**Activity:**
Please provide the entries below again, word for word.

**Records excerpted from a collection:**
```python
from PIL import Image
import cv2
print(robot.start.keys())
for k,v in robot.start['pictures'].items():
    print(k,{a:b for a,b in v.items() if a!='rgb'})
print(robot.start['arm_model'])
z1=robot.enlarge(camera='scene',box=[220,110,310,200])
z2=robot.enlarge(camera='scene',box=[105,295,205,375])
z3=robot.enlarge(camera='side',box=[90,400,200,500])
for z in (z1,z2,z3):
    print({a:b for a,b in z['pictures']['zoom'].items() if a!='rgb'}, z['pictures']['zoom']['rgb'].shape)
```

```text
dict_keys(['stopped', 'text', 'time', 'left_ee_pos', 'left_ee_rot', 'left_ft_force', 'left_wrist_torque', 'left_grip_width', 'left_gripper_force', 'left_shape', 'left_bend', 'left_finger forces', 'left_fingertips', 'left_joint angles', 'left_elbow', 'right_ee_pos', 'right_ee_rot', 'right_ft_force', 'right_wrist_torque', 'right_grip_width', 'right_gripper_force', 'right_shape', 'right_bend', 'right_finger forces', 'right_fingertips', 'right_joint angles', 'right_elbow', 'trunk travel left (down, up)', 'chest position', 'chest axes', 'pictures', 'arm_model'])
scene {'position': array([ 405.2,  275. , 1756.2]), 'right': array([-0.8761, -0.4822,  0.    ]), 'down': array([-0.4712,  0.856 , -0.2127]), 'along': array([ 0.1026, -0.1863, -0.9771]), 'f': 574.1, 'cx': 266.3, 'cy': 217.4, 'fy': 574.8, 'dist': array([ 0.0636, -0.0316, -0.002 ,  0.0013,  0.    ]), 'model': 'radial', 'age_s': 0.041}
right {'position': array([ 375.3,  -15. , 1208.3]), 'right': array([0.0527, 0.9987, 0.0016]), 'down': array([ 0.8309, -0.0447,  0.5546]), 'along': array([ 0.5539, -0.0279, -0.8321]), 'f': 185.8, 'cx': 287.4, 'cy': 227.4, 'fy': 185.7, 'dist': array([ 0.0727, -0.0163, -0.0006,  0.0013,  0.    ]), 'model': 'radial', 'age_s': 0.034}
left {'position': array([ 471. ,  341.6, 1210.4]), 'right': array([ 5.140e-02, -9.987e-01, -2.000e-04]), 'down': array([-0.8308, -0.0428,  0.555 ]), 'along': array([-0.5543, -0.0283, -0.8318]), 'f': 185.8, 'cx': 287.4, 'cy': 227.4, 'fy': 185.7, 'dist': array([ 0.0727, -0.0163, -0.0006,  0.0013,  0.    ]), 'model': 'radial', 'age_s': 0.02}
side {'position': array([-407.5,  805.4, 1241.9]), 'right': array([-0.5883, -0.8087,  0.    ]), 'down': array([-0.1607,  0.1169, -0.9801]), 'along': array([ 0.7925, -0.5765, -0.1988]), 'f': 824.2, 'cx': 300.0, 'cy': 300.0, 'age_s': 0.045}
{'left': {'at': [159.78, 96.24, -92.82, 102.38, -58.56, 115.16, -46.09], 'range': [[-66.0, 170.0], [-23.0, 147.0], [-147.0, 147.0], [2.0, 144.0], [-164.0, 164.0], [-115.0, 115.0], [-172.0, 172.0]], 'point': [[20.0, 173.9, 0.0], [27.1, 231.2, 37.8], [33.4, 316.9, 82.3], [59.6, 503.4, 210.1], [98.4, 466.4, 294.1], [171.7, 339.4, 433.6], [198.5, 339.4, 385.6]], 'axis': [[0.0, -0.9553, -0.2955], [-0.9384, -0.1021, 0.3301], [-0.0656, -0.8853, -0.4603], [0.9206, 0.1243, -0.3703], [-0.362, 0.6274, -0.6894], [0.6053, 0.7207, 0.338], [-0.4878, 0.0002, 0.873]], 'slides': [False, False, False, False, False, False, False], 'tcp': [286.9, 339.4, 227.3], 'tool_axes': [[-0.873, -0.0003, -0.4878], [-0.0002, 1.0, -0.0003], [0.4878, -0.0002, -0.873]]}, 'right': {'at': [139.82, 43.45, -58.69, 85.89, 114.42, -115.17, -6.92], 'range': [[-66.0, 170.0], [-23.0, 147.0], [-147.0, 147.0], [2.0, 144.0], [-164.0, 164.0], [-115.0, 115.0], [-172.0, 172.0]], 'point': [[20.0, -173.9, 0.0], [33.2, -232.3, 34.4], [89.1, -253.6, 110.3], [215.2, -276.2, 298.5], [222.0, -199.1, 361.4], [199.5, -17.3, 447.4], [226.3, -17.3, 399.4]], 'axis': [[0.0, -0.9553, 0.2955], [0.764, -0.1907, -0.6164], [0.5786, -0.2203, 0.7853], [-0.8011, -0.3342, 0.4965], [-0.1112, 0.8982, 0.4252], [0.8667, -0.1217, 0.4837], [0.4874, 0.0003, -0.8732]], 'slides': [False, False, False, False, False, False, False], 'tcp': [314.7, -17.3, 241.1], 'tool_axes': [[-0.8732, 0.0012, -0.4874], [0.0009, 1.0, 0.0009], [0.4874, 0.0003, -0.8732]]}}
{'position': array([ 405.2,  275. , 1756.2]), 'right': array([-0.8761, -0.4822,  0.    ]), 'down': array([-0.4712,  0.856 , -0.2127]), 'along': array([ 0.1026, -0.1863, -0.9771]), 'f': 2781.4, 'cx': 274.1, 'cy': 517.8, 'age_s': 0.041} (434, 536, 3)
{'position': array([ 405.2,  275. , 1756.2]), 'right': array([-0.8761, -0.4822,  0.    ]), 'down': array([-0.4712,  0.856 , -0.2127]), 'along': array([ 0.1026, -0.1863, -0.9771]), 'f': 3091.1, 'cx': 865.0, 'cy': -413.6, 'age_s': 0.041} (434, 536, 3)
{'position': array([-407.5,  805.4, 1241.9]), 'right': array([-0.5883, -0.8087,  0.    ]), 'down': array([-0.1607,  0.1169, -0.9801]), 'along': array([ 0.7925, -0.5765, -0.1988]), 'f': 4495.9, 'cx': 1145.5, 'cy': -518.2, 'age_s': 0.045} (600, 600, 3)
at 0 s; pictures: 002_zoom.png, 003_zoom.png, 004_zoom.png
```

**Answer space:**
```python
from PIL import Image
import cv2
print(robot.start.keys())
for k,v in robot.start['pictures'].items():
    print(k,{a:b for a,b in v.items() if a!='rgb'})
print(robot.start['arm_model'])
z1=robot.enlarge(camera='scene',box=[220,110,310,200])
z2=robot.enlarge(camera='scene',box=[105,295,205,375])
z3=robot.enlarge(camera='side',box=[90,400,200,500])
for z in (z1,z2,z3):
    print({a:b for a,b in z['pictures']['zoom'].items() if a!='rgb'}, z['pictures']['zoom']['rgb'].shape)
```

```text
dict_keys(['stopped', 'text', 'time', 'left_ee_pos', 'left_ee_rot', 'left_ft_force', 'left_wrist_torque', 'left_grip_width', 'left_gripper_force', 'left_shape', 'left_bend', 'left_finger forces', 'left_fingertips', 'left_joint angles', 'left_elbow', 'right_ee_pos', 'right_ee_rot', 'right_ft_force', 'right_wrist_torque', 'right_grip_width', 'right_gripper_force', 'right_shape', 'right_bend', 'right_finger forces', 'right_fingertips', 'right_joint angles', 'right_elbow', 'trunk travel left (down, up)', 'chest position', 'chest axes', 'pictures', 'arm_model'])
scene {'position': array([ 405.2,  275. , 1756.2]), 'right': array([-0.8761, -0.4822,  0.    ]), 'down': array([-0.4712,  0.856 , -0.2127]), 'along': array([ 0.1026, -0.1863, -0.9771]), 'f': 574.1, 'cx': 266.3, 'cy': 217.4, 'fy': 574.8, 'dist': array([ 0.0636, -0.0316, -0.002 ,  0.0013,  0.    ]), 'model': 'radial', 'age_s': 0.041}
right {'position': array([ 375.3,  -15. , 1208.3]), 'right': array([0.0527, 0.9987, 0.0016]), 'down': array([ 0.8309, -0.0447,  0.5546]), 'along': array([ 0.5539, -0.0279, -0.8321]), 'f': 185.8, 'cx': 287.4, 'cy': 227.4, 'fy': 185.7, 'dist': array([ 0.0727, -0.0163, -0.0006,  0.0013,  0.    ]), 'model': 'radial', 'age_s': 0.034}
left {'position': array([ 471. ,  341.6, 1210.4]), 'right': array([ 5.140e-02, -9.987e-01, -2.000e-04]), 'down': array([-0.8308, -0.0428,  0.555 ]), 'along': array([-0.5543, -0.0283, -0.8318]), 'f': 185.8, 'cx': 287.4, 'cy': 227.4, 'fy': 185.7, 'dist': array([ 0.0727, -0.0163, -0.0006,  0.0013,  0.    ]), 'model': 'radial', 'age_s': 0.02}
side {'position': array([-407.5,  805.4, 1241.9]), 'right': array([-0.5883, -0.8087,  0.    ]), 'down': array([-0.1607,  0.1169, -0.9801]), 'along': array([ 0.7925, -0.5765, -0.1988]), 'f': 824.2, 'cx': 300.0, 'cy': 300.0, 'age_s': 0.045}
{'left': {'at': [159.78, 96.24, -92.82, 102.38, -58.56, 115.16, -46.09], 'range': [[-66.0, 170.0], [-23.0, 147.0], [-147.0, 147.0], [2.0, 144.0], [-164.0, 164.0], [-115.0, 115.0], [-172.0, 172.0]], 'point': [[20.0, 173.9, 0.0], [27.1, 231.2, 37.8], [33.4, 316.9, 82.3], [59.6, 503.4, 210.1], [98.4, 466.4, 294.1], [171.7, 339.4, 433.6], [198.5, 339.4, 385.6]], 'axis': [[0.0, -0.9553, -0.2955], [-0.9384, -0.1021, 0.3301], [-0.0656, -0.8853, -0.4603], [0.9206, 0.1243, -0.3703], [-0.362, 0.6274, -0.6894], [0.6053, 0.7207, 0.338], [-0.4878, 0.0002, 0.873]], 'slides': [False, False, False, False, False, False, False], 'tcp': [286.9, 339.4, 227.3], 'tool_axes': [[-0.873, -0.0003, -0.4878], [-0.0002, 1.0, -0.0003], [0.4878, -0.0002, -0.873]]}, 'right': {'at': [139.82, 43.45, -58.69, 85.89, 114.42, -115.17, -6.92], 'range': [[-66.0, 170.0], [-23.0, 147.0], [-147.0, 147.0], [2.0, 144.0], [-164.0, 164.0], [-115.0, 115.0], [-172.0, 172.0]], 'point': [[20.0, -173.9, 0.0], [33.2, -232.3, 34.4], [89.1, -253.6, 110.3], [215.2, -276.2, 298.5], [222.0, -199.1, 361.4], [199.5, -17.3, 447.4], [226.3, -17.3, 399.4]], 'axis': [[0.0, -0.9553, 0.2955], [0.764, -0.1907, -0.6164], [0.5786, -0.2203, 0.7853], [-0.8011, -0.3342, 0.4965], [-0.1112, 0.8982, 0.4252], [0.8667, -0.1217, 0.4837], [0.4874, 0.0003, -0.8732]], 'slides': [False, False, False, False, False, False, False], 'tcp': [314.7, -17.3, 241.1], 'tool_axes': [[-0.8732, 0.0012, -0.4874], [0.0009, 1.0, 0.0009], [0.4874, 0.0003, -0.8732]]}}
{'position': array([ 405.2,  275. , 1756.2]), 'right': array([-0.8761, -0.4822,  0.    ]), 'down': array([-0.4712,  0.856 , -0.2127]), 'along': array([ 0.1026, -0.1863, -0.9771]), 'f': 2781.4, 'cx': 274.1, 'cy': 517.8, 'age_s': 0.041} (434, 536, 3)
{'position': array([ 405.2,  275. , 1756.2]), 'right': array([-0.8761, -0.4822,  0.    ]), 'down': array([-0.4712,  0.856 , -0.2127]), 'along': array([ 0.1026, -0.1863, -0.9771]), 'f': 3091.1, 'cx': 865.0, 'cy': -413.6, 'age_s': 0.041} (434, 536, 3)
{'position': array([-407.5,  805.4, 1241.9]), 'right': array([-0.5883, -0.8087,  0.    ]), 'down': array([-0.1607,  0.1169, -0.9801]), 'along': array([ 0.7925, -0.5765, -0.1988]), 'f': 4495.9, 'cx': 1145.5, 'cy': -518.2, 'age_s': 0.045} (600, 600, 3)
at 0 s; pictures: 002_zoom.png, 003_zoom.png, 004_zoom.png
```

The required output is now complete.